The flexibility of this technology allows new techniques and technologies to be implemented at a low cost and without requiring hardware modifications.

Brandon Malatest, Per Vices

Software-defined radio (SDR) technology offers impressive configuration flexibility and high measurement accuracy, making it ideal for use in medical imaging applications.

SDR-based architectures yield clear image reconstructions and high diagnostic confidence. Employing commercial off the shelf (COTS) SDR systems lowers the overall cost of developing diagnostic solutions and reduces the lead times required for their development, benefiting both the medical industry and the patient.

How it works

In medical imaging equipment, the SDR platform is suitable for signal processing, system calibration, multi-radio synchronization and image reconstruction.

A typical imaging setup includes a computer system and an SDR platform. The computer controls the function of the system while the SDR platform is typically used for signal processing and transmitting and receiving signals. A basic SDR architecture consists of a radio front end, an analog-to-digital converter (ADC), a digital-to-analog converter (DAC) and a digital signal processor (DSP).

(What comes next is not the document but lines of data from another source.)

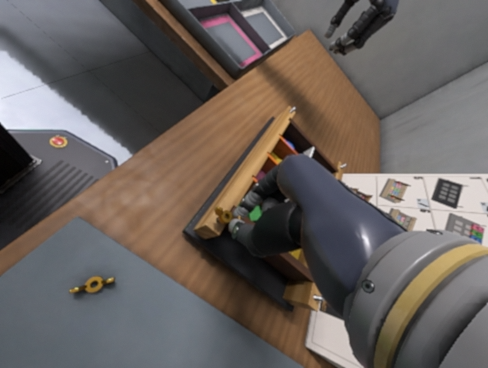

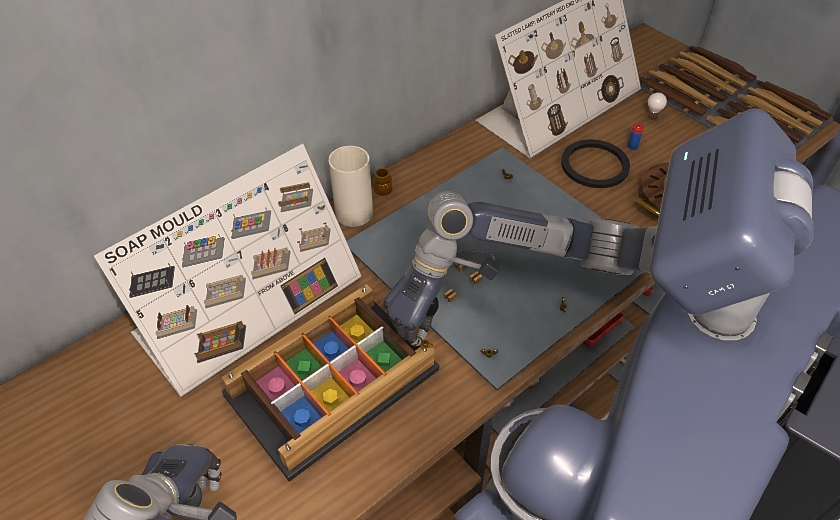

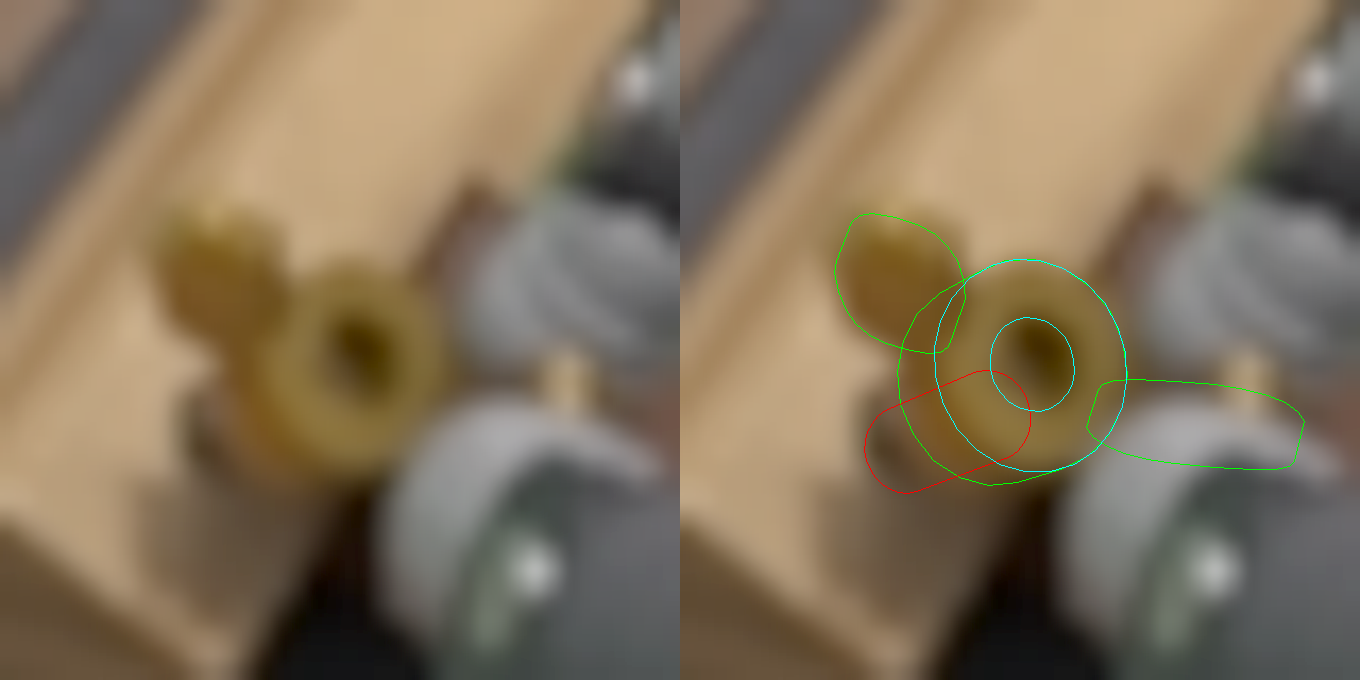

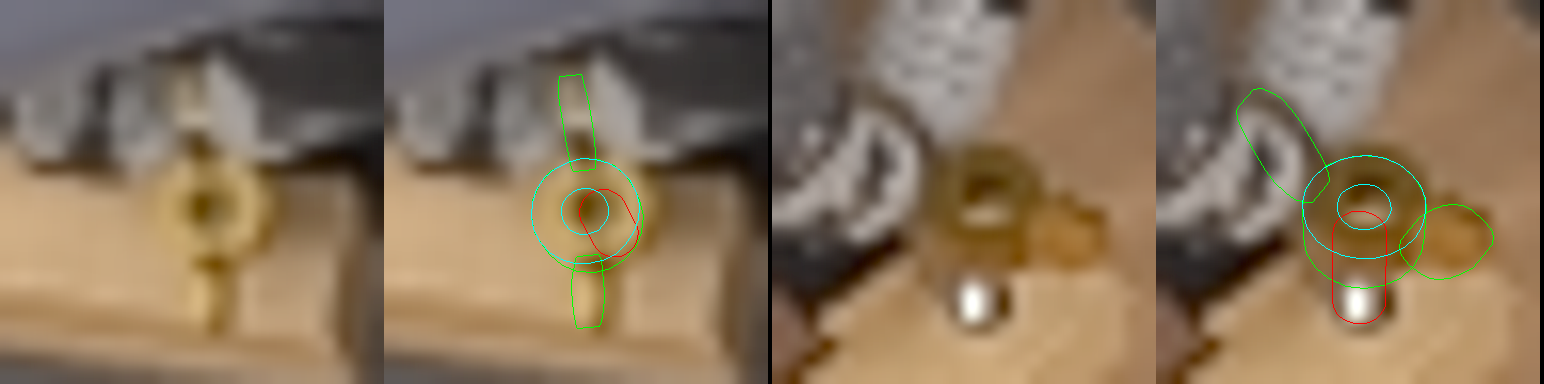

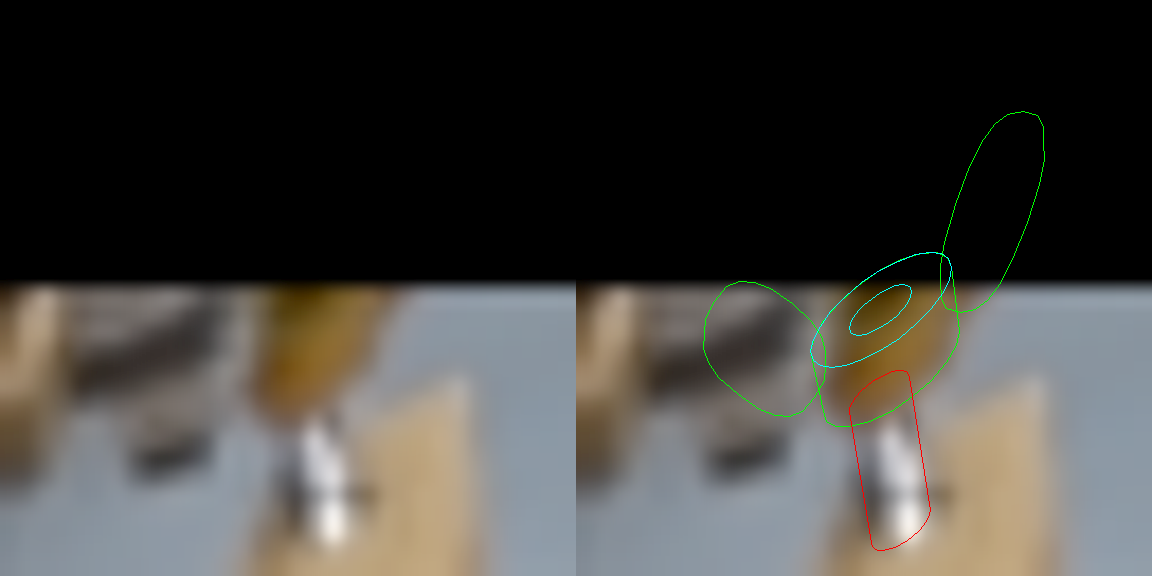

SDR-based systems can operate reliably and accurately over a large bandwidth and frequency spectrum, making them a good platform to host ultra-wideband (UWB) wireless technology, which is becoming increasingly popular in hospital environments. A medical imaging system is considered UWB when the range of its operating frequency is greater than 500 MHz. The higher frequencies resolve the finer structures, while the lower frequencies resolve larger structures and provide contrast to the reconstructed image. This means that the entire band of operation is vital to extract as much information from the imaging to create an accurate reconstruction.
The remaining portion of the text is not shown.